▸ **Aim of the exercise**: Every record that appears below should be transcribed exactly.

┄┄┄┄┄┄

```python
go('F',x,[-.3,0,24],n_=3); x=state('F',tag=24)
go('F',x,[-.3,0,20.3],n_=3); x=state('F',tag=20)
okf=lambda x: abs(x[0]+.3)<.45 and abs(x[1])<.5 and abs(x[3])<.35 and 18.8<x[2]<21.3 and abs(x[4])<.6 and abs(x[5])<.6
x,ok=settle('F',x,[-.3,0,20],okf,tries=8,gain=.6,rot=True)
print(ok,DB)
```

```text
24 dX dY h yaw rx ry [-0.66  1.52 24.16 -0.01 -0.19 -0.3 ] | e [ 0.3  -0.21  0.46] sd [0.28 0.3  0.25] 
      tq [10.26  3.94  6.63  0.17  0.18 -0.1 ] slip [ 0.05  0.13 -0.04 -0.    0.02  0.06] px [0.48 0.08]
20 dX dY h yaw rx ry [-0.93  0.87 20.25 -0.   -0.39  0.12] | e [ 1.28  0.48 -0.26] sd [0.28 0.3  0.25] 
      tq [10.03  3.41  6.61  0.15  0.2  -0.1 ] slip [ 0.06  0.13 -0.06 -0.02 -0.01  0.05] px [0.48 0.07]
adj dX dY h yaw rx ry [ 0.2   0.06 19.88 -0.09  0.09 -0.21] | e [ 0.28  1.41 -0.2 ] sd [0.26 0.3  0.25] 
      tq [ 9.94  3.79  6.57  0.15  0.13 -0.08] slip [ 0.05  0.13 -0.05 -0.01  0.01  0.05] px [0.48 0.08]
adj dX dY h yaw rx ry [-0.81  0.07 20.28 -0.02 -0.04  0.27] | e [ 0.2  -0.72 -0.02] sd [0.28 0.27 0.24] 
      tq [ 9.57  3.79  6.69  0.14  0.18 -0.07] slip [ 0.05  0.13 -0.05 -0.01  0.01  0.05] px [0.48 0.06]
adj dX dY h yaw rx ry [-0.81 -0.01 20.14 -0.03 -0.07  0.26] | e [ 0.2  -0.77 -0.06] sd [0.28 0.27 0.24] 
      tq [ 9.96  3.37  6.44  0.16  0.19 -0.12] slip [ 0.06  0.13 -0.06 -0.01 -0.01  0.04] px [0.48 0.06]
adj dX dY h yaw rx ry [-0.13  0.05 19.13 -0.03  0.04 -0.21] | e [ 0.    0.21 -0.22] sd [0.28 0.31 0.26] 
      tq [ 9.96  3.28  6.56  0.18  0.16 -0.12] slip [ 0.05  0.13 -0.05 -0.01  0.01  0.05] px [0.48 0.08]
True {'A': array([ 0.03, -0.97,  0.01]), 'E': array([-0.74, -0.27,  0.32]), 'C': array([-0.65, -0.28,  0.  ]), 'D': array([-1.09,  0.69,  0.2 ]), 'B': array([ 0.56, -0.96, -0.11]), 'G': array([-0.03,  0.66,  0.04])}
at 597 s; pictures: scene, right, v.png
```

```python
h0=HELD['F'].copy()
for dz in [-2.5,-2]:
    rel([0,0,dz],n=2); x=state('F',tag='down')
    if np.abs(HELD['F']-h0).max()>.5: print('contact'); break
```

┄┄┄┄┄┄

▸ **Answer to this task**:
```python
go('F',x,[-.3,0,24],n_=3); x=state('F',tag=24)
go('F',x,[-.3,0,20.3],n_=3); x=state('F',tag=20)
okf=lambda x: abs(x[0]+.3)<.45 and abs(x[1])<.5 and abs(x[3])<.35 and 18.8<x[2]<21.3 and abs(x[4])<.6 and abs(x[5])<.6
x,ok=settle('F',x,[-.3,0,20],okf,tries=8,gain=.6,rot=True)
print(ok,DB)
```

```text
24 dX dY h yaw rx ry [-0.66  1.52 24.16 -0.01 -0.19 -0.3 ] | e [ 0.3  -0.21  0.46] sd [0.28 0.3  0.25] 
      tq [10.26  3.94  6.63  0.17  0.18 -0.1 ] slip [ 0.05  0.13 -0.04 -0.    0.02  0.06] px [0.48 0.08]
20 dX dY h yaw rx ry [-0.93  0.87 20.25 -0.   -0.39  0.12] | e [ 1.28  0.48 -0.26] sd [0.28 0.3  0.25] 
      tq [10.03  3.41  6.61  0.15  0.2  -0.1 ] slip [ 0.06  0.13 -0.06 -0.02 -0.01  0.05] px [0.48 0.07]
adj dX dY h yaw rx ry [ 0.2   0.06 19.88 -0.09  0.09 -0.21] | e [ 0.28  1.41 -0.2 ] sd [0.26 0.3  0.25] 
      tq [ 9.94  3.79  6.57  0.15  0.13 -0.08] slip [ 0.05  0.13 -0.05 -0.01  0.01  0.05] px [0.48 0.08]
adj dX dY h yaw rx ry [-0.81  0.07 20.28 -0.02 -0.04  0.27] | e [ 0.2  -0.72 -0.02] sd [0.28 0.27 0.24] 
      tq [ 9.57  3.79  6.69  0.14  0.18 -0.07] slip [ 0.05  0.13 -0.05 -0.01  0.01  0.05] px [0.48 0.06]
adj dX dY h yaw rx ry [-0.81 -0.01 20.14 -0.03 -0.07  0.26] | e [ 0.2  -0.77 -0.06] sd [0.28 0.27 0.24] 
      tq [ 9.96  3.37  6.44  0.16  0.19 -0.12] slip [ 0.06  0.13 -0.06 -0.01 -0.01  0.04] px [0.48 0.06]
adj dX dY h yaw rx ry [-0.13  0.05 19.13 -0.03  0.04 -0.21] | e [ 0.    0.21 -0.22] sd [0.28 0.31 0.26] 
      tq [ 9.96  3.28  6.56  0.18  0.16 -0.12] slip [ 0.05  0.13 -0.05 -0.01  0.01  0.05] px [0.48 0.08]
True {'A': array([ 0.03, -0.97,  0.01]), 'E': array([-0.74, -0.27,  0.32]), 'C': array([-0.65, -0.28,  0.  ]), 'D': array([-1.09,  0.69,  0.2 ]), 'B': array([ 0.56, -0.96, -0.11]), 'G': array([-0.03,  0.66,  0.04])}
at 597 s; pictures: scene, right, v.png
```

```python
h0=HELD['F'].copy()
for dz in [-2.5,-2]:
    rel([0,0,dz],n=2); x=state('F',tag='down')
    if np.abs(HELD['F']-h0).max()>.5: print('contact'); break
```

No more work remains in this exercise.